2. The show does an excellent job of social commentary
The satirical wit that permeates the show targets everything from the housing crisis to the Real Housewives of Beverly Hills. Through the spotlight on the egotistical, out-of-touch-with-reality Bluth and Funke families, the show pokes fun at politics, race, religion, the movie industry, and yes, even Google. But as the show is an equal opportunity offender, and considering the show’s characters aren’t meant to be taken seriously, its jokes make us laugh – though hopefully not forget that the show and its characters are, maybe more so than the Real Housewives, based on reality.
3. The characters’ relationships felt off at times
A running theme in season 4 was the ways in which the various characters had changed over the course of the past few years, which is only logical. But a few of the relationships at the heart of the series felt fundamentally off; Michael and George Michael’s relationship being the most obvious example. As a college student, George Michael decides that he doesn’t like his name; he also isn’t crazy about his father living in his dorm room.

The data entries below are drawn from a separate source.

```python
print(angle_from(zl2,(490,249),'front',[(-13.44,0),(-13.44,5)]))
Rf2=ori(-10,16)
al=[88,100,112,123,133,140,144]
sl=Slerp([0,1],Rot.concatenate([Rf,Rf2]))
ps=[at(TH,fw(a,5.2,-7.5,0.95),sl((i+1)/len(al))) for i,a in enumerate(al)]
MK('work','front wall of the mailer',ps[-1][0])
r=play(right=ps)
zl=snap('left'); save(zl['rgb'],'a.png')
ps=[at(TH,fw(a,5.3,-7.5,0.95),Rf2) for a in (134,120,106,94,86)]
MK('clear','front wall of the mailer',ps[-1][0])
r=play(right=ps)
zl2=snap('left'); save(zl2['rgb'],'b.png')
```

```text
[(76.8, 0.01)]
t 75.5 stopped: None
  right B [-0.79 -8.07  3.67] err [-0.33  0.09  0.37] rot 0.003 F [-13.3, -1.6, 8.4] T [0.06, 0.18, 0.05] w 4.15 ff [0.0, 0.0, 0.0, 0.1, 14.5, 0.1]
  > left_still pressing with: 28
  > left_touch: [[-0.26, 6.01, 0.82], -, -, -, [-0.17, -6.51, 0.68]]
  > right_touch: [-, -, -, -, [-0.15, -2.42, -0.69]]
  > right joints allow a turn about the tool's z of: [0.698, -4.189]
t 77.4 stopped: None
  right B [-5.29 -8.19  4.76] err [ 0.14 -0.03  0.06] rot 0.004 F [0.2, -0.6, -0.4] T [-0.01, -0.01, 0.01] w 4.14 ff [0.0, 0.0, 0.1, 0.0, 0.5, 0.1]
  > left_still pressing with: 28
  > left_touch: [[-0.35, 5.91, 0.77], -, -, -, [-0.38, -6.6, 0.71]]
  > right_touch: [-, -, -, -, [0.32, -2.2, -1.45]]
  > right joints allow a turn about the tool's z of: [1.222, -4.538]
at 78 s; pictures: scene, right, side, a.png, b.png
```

Makes sense. But in seasons 1-3, no matter what happened between George Michael and his father, the two loved one another, and that was never in jeopardy. This didn’t seem to be true in Season 4, especially with the way episode 15 ended before the cut to credits – although perhaps that scene will help set up an upcoming movie.

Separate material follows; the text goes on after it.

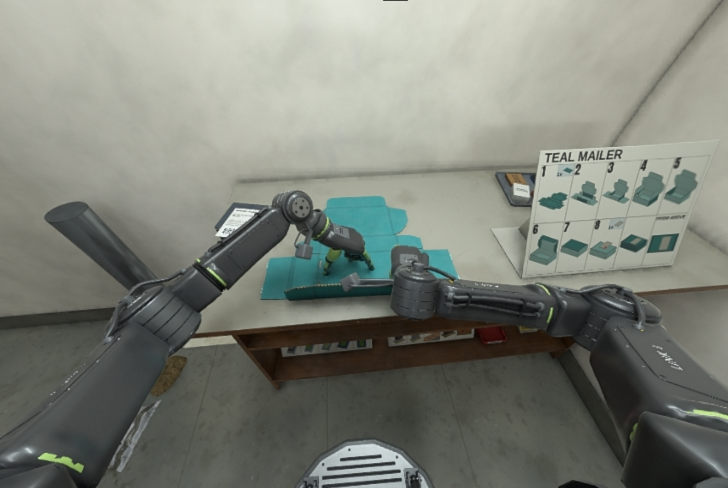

4. The series was difficult to follow linearly
Episodes included flashbacks to previous seasons as well as previous episodes in season 4, often with Ron Howard’s narration overlapping with the characters’ dialogue. Often, a new piece of information would be revealed about a particular scene when it was replayed from a different character’s perspective. While this layered approach was enjoyable at times, other times it felt overly convoluted, and gave the impression that the series consisted primarily of the same few scenes played out over and over again from different points of view. I’m looking forward to re-watching season 4 and unpacking the various clues and foreshadowing provided in earlier episodes, a technique at which creator Mitch Hurwitz excels.

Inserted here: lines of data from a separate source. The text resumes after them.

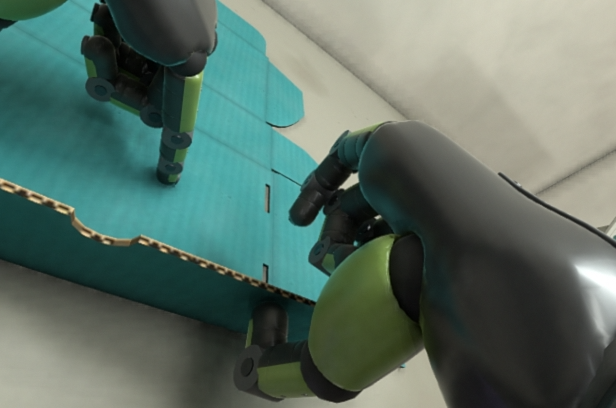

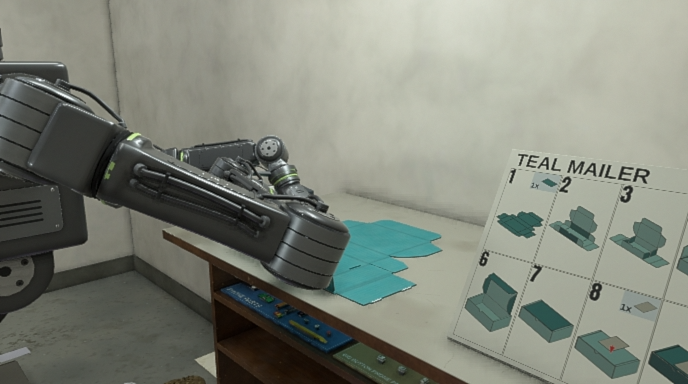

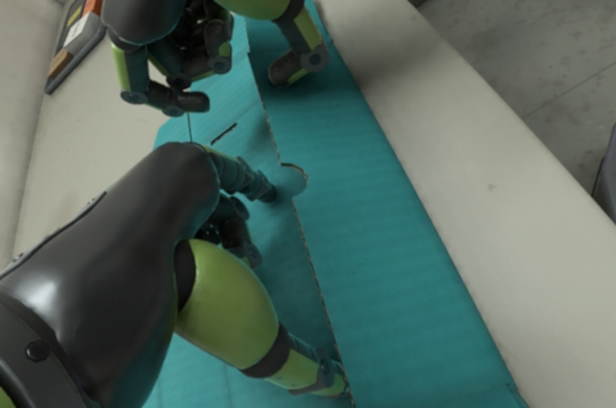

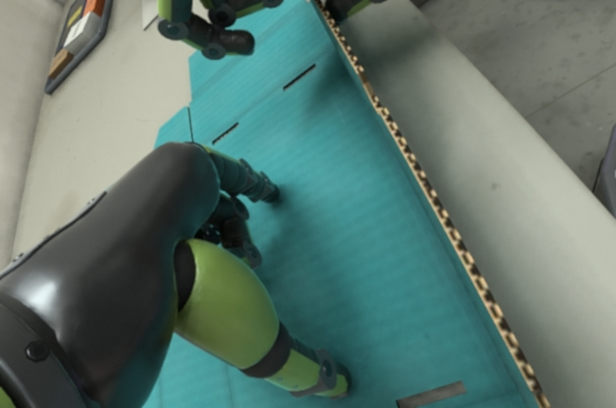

5. The characters are back in full force
Even when relationships among the characters felt incongruous based on previous seasons, this rarely detracted from the terrific performances of the cast. Buster and Gob have always been two of my favorite characters, and Tony Hale and Will Arnett did not disappoint in their roles. Jessica Walter’s performance as Lucille in the rehearsal for the Fantastic Four musical was pretty fantastic, though not to be overshadowed by Buster’s dance during his time spent in the security office.
A final observation? I haven’t found a better comedy on TV (or Netflix), so if you haven’t hopped on the Bluth bandwagon yet, it’s high time. Let’s hope someone secures all those movie rights, because it would be a shame if this was the last we saw of Arrested Development.